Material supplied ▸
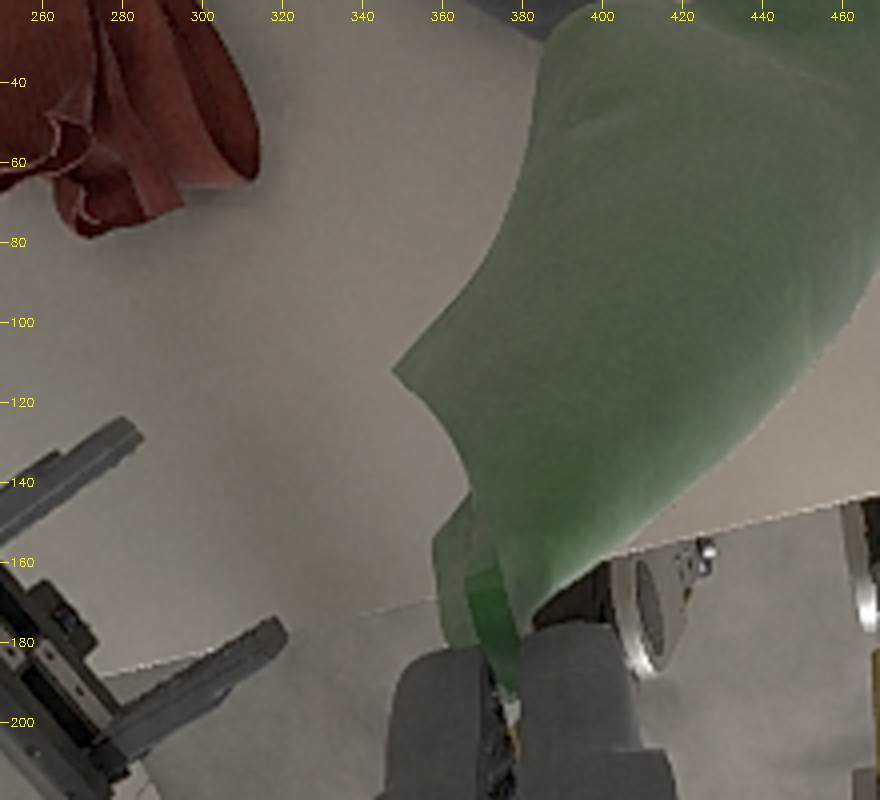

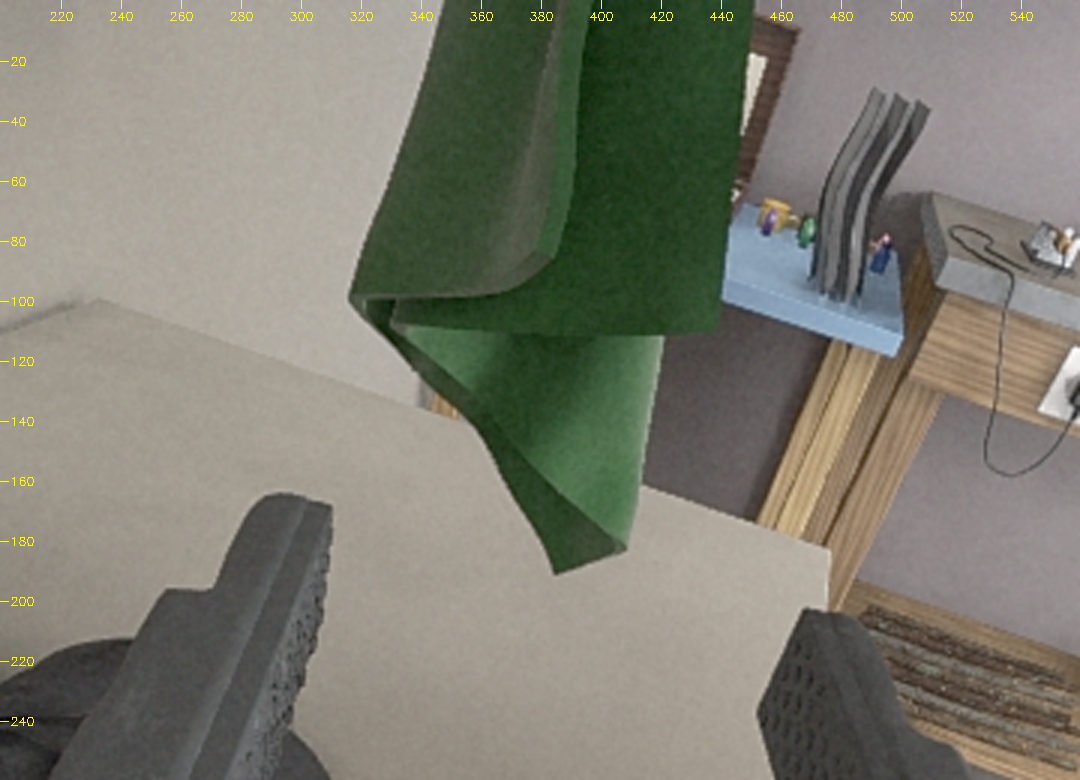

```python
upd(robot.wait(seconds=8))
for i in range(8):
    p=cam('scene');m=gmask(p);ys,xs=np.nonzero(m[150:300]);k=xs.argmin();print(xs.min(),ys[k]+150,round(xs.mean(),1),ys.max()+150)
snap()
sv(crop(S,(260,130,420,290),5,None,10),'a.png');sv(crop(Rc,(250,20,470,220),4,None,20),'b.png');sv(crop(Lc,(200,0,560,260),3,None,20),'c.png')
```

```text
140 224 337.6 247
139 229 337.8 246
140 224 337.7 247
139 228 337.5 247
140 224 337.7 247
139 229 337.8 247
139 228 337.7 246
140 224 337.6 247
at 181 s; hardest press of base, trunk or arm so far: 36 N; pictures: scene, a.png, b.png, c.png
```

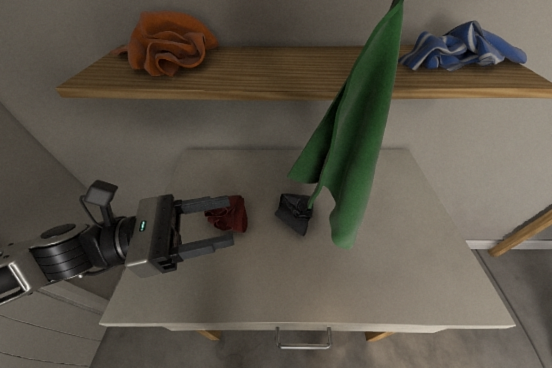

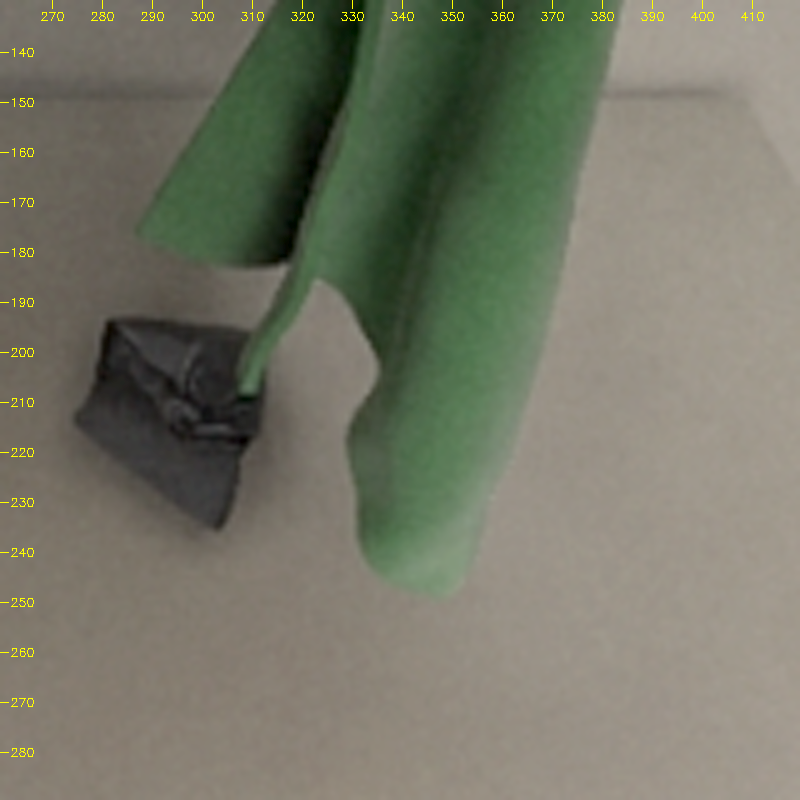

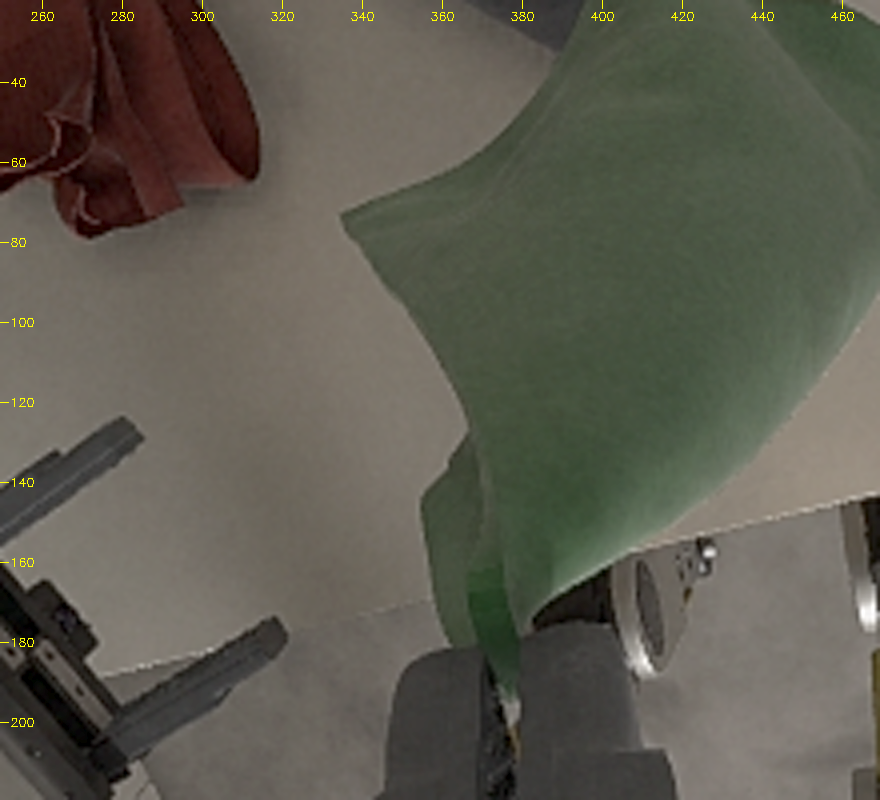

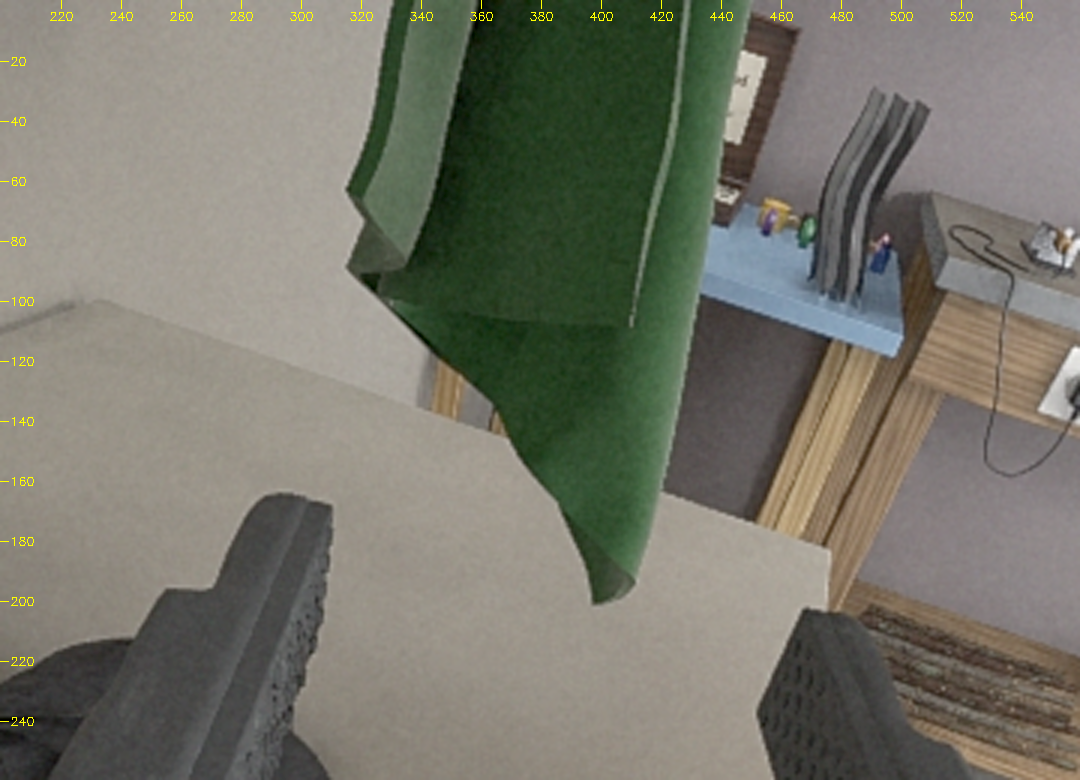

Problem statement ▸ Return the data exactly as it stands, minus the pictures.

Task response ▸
```python
upd(robot.wait(seconds=8))
for i in range(8):
    p=cam('scene');m=gmask(p);ys,xs=np.nonzero(m[150:300]);k=xs.argmin();print(xs.min(),ys[k]+150,round(xs.mean(),1),ys.max()+150)
snap()
sv(crop(S,(260,130,420,290),5,None,10),'a.png');sv(crop(Rc,(250,20,470,220),4,None,20),'b.png');sv(crop(Lc,(200,0,560,260),3,None,20),'c.png')
```

```text
140 224 337.6 247
139 229 337.8 246
140 224 337.7 247
139 228 337.5 247
140 224 337.7 247
139 229 337.8 247
139 228 337.7 246
140 224 337.6 247
at 181 s; hardest press of base, trunk or arm so far: 36 N; pictures: scene, a.png, b.png, c.png
```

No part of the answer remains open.